Thanks for that Mel,
But how do you access the equity in your IP?
Cheers,
Leo
quote:
I prefer to have separate loans for my IPs, and one single LOC where I deposit all rent money etc., and have all expenses taken from. As i don’t have a PPOR, this LOC is a 2nd mortgage against one of my IPs.
Leo, it’s a matter of refinancing, either with the same bank, or a different bank, depending on how you want to structure it, and who offers you the best deal.
Even if you have an LOC as you mentioned, it is at a set level when you set it up. To access more equity, you still have to go to the bank to refinance, and increase the limits.
Also, you’ll find that most banks have a level that they’ll lend to before they get uncomfortable. You might want to have a couple of different banks on the go, so your options are better.
Thanks again Terry and Lazyboy, i think i get the picture and i like it []. I just have to work out the best way to keep the LOC on the PPOR seperate from the other loans. I know i will save interest if i put all my money in there, but then doesnt it becoming an accounting nightmare as mentioned above?

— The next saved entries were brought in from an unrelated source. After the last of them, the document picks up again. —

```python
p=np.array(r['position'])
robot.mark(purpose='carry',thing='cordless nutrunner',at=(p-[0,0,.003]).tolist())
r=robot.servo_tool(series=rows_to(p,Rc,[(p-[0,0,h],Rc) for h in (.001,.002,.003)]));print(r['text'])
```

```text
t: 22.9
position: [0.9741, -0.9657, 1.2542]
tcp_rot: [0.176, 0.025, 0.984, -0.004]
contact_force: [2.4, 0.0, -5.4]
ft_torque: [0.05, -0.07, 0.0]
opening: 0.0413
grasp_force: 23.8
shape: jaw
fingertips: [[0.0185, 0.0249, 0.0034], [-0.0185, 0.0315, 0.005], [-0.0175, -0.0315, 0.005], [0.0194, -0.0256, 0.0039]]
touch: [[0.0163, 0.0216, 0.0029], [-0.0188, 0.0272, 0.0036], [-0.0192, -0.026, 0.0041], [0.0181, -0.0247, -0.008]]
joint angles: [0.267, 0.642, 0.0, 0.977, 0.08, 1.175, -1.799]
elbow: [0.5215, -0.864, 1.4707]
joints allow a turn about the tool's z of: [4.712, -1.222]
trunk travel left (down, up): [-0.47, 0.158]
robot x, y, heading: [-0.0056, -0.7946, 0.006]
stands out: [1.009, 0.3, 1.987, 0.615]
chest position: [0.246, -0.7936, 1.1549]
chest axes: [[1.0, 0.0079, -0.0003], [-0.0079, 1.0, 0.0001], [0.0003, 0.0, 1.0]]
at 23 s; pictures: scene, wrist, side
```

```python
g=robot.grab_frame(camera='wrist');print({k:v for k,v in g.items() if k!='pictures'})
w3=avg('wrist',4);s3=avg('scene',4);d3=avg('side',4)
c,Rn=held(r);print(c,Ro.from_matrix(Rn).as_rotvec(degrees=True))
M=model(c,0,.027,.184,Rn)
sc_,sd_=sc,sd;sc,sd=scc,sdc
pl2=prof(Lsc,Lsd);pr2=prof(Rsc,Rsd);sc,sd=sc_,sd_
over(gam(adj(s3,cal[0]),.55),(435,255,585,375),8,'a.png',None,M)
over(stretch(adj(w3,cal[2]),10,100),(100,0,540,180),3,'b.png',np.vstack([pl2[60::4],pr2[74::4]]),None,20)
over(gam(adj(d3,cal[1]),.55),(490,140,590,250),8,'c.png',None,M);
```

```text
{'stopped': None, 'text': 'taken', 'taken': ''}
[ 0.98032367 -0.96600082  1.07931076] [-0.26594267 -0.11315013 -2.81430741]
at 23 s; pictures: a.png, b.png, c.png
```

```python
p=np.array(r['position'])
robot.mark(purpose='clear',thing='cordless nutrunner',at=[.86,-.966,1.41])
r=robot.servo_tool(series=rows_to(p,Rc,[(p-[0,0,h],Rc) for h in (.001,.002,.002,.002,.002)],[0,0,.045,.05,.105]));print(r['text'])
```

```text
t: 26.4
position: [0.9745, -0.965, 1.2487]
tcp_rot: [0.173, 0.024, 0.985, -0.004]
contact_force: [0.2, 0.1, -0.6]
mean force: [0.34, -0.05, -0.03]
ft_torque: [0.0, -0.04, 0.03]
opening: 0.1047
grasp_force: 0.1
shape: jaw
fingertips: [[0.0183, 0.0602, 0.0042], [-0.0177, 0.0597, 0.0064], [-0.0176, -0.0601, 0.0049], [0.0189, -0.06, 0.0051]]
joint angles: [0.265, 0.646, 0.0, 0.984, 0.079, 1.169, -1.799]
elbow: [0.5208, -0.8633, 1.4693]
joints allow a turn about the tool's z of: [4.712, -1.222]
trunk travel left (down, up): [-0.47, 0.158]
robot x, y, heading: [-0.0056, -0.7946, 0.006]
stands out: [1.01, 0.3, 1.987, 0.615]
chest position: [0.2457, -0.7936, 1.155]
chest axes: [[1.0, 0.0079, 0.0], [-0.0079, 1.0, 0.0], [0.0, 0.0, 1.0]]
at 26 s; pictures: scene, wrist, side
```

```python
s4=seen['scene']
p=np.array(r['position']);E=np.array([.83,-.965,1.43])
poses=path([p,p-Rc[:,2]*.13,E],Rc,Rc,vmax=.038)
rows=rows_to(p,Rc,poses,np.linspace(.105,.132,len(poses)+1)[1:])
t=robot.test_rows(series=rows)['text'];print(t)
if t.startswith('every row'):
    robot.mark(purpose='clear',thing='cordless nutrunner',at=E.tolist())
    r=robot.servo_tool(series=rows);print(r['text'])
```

Try looking at the LOC from St George and Gateway Credit Union. You can split the LOC into separate accounts. The first account for the PPOR, then all other accounts for investments. The ATO prefers it this way. You throw all income including rent into the first account and pay interest only (if you like) on the other accounts.
i use the loan that margaret lomas talks about, i actually had destiny financial solutions set it up for me. i find it very useful. and even flexible.
we have a st george portfolio loan, which allows up to 10 sub accounts. the first account is for my PPOR, where all our pays and rents go into, and where we pay our interest on other loans from. the second account is specifically for our IP’s and the third for shares.
because all the accounts are seperate it is very easy to see what interest is deductible and what is not.
as we pay down our PPOR we reduce our credit limit on the first account and move it across to our IP account. this means we can redraw that money when we need to and make a deposit on an IP. when we buy our next IP we are going to revalue all the properties and have our loan limit increased, therefore increasing the amount we can redraw… and away we go.
i like it. it may not be for some ppl, but it works for us. i guess thats the way it is with everything… each to their own.
I too had just read Margaret Lomas’ books and it was a great enlightenment for someone like myself. I had just acquired Steve McKnight’s book and is reading through that as well.
I like to know whether the Tax Office has problems with Margaret’s concepts ie.
(1) A Account #1 for personal home loan.
(2) A Account #2 for investment loan.
The rental investments goes to Account #1 to reduce personal loan. But use Account #1 to pay interest on Account #2, such that the loan amount in Account #2 doesn’t increase.
My question is, will the tax office have problems with using the rents from an investment property to repay your own personal home loan? OR does the Tax Office don’t care how you spend the income, so long that you can’t artifically increase the loan on Account #2.